Helpr App Disrupts Childcare Industry With On-Demand Babysitting

The easy-to-use on demand babysitting app Helpr is free, and the service has no subscription fee. Will it change the child care industry?

When you’re a parent, fun nights out can be extremely few and far between. It usually takes days of meticulous planning and maneuvering — which is why having a babysitter cancel on you at the last possible second is such an utterly soul-destroying experience.

Entrepreneurs Kasey Edwards and Becka Klauber Richter have set out to ensure this never happens to parents again.

On Demand Babysitting App

Earlier this year, the duo celebrated the launch of Helpr — a dynamic iOS app designed to connect highly qualified and screened babysitters to parents in as little as three hours on a per-booking basis. Each babysitter is vetted through an in-depth screening process that includes in-person interviews, submitting to background checks, being double-referenced and obtaining CPR certification.

The easy-to-use app is free, and the service has no subscription fee. More important still, parents can save money booking childcare through Helpr by using FSA (pre-tax) dollars to pay, and they can earn points for travel and rewards with their credit card payments for care.
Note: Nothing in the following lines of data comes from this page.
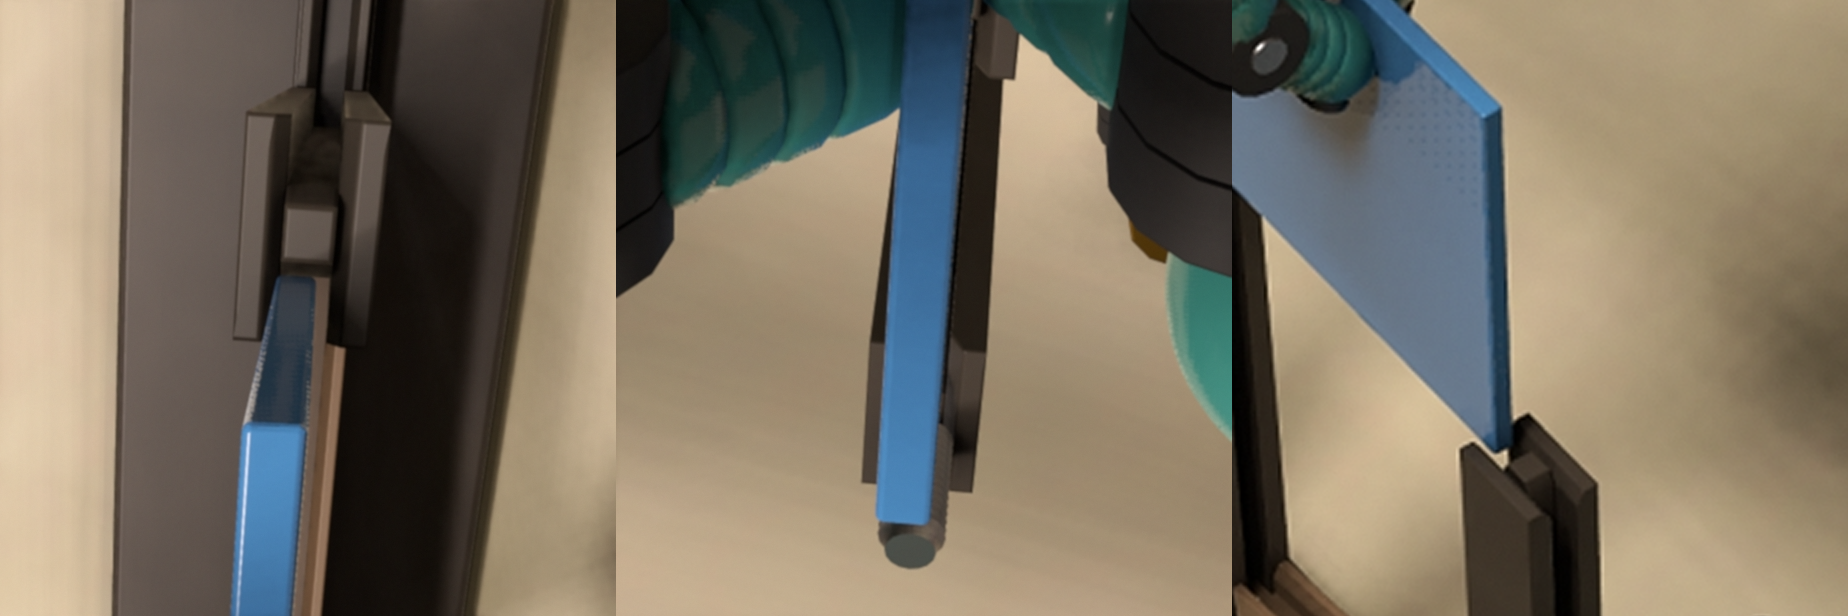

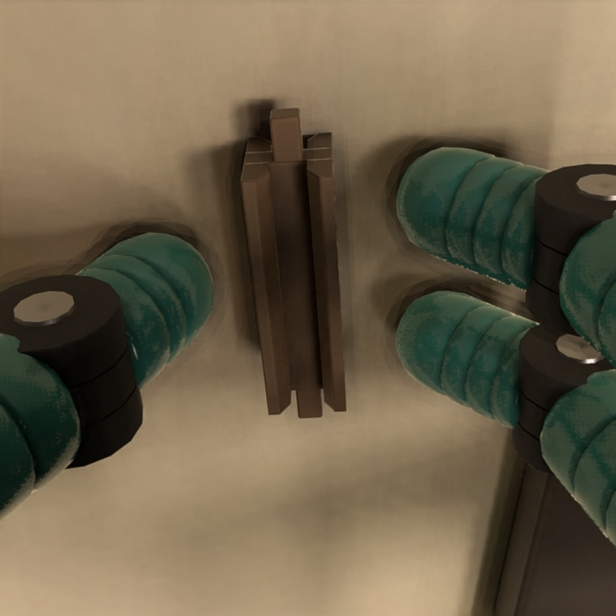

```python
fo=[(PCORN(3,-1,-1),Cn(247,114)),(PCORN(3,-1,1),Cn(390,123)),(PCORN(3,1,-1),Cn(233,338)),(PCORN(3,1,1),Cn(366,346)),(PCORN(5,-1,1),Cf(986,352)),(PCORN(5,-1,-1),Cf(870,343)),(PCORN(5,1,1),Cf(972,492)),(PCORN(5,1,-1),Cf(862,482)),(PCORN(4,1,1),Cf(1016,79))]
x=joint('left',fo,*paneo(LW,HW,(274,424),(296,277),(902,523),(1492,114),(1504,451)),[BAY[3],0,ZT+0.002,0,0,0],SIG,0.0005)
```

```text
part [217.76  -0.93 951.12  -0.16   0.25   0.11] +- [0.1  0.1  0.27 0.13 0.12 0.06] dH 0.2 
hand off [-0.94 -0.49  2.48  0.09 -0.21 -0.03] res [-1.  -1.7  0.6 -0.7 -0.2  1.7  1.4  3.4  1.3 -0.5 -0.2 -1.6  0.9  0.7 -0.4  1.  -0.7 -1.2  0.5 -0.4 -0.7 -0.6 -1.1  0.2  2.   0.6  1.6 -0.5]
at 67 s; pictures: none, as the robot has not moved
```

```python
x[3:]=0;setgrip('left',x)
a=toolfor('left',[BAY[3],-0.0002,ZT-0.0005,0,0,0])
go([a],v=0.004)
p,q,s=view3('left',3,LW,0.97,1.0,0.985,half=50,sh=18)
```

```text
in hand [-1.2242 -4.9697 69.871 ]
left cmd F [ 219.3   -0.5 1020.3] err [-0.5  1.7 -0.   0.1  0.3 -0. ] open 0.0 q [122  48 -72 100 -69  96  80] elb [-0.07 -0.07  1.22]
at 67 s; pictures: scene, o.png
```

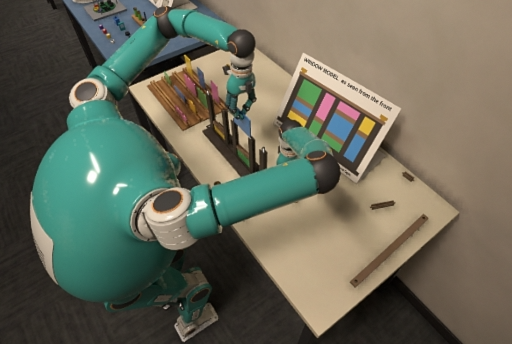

But Helpr’s platform isn’t designed solely for parents in a hurry. The business is also currently in the process of working with a wide range of employers and HR departments by creating comped and subsidized childcare programs in order to provide companies of all shapes and sizes with substantially more family-friendly work environments at companies.

In doing so, Helpr is already successfully disrupting local childcare industries across a number of trial regions in California. But the newborn start-up has already got lofty ambitions in terms of expansion – and according to cofounder Kasey Edwards, the platform’s true success is its grounding in experience.

“After eight years running a successful small business called University Sitters, our reputation became so strong in our industry that we began to get requests from major corporations to provide babysitting to employees across many areas,” she told Small Business Trends.

“These clients were looking for quality across the map in an industry known for wild swings in variety from babysitter to babysitter. We took note of our success and overlaid that knowledge with a technical platform that could support scale.”

Bearing that demand in mind, Edwards and Klauber decided to trial a project called Helpr New Years 2016, which deployed 75 sitters working on that one night alone.

That success inevitably pushed the team to develop and rollout a more permanent childcare solution — and while the service is a fantastic new opportunity for desperate parents, it’s also proving a unique source of steady income for area babysitters.

“Helpr is great for babysitters, because for the first time with any scalable platform of its type, a one-time screening and job history substitutes hours of unpaid interviews with families when they meet,” Edwards explained.

“On other sites, you’d meet 100 percent of new families for an interview, but may only end up with paid hours with a small portion of those people. With Helpr, if you’re screened, you’re offered jobs on a daily basis with protections in place for cancellations and guaranteed pay, which is still a struggle for many sitters.”

The warm reception Helpr has received by both parents and sitters across the Los Angeles, Orange County and Santa Barbara areas has already pushed the start-up’s busy team into developing rapid expansion plans elsewhere in the country.

“We think that the childcare industry is ripe for disruption,” Edwards said.

“In a cash-free world, it’s still one of the reasons people hit the ATM. And the direct exchange between parents and sitters means that price will always be a point of friction, which we’re cutting out. We’re excited to be at the forefront of making childcare more affordable, raising the quality, and simultaneously reducing cost for parents.”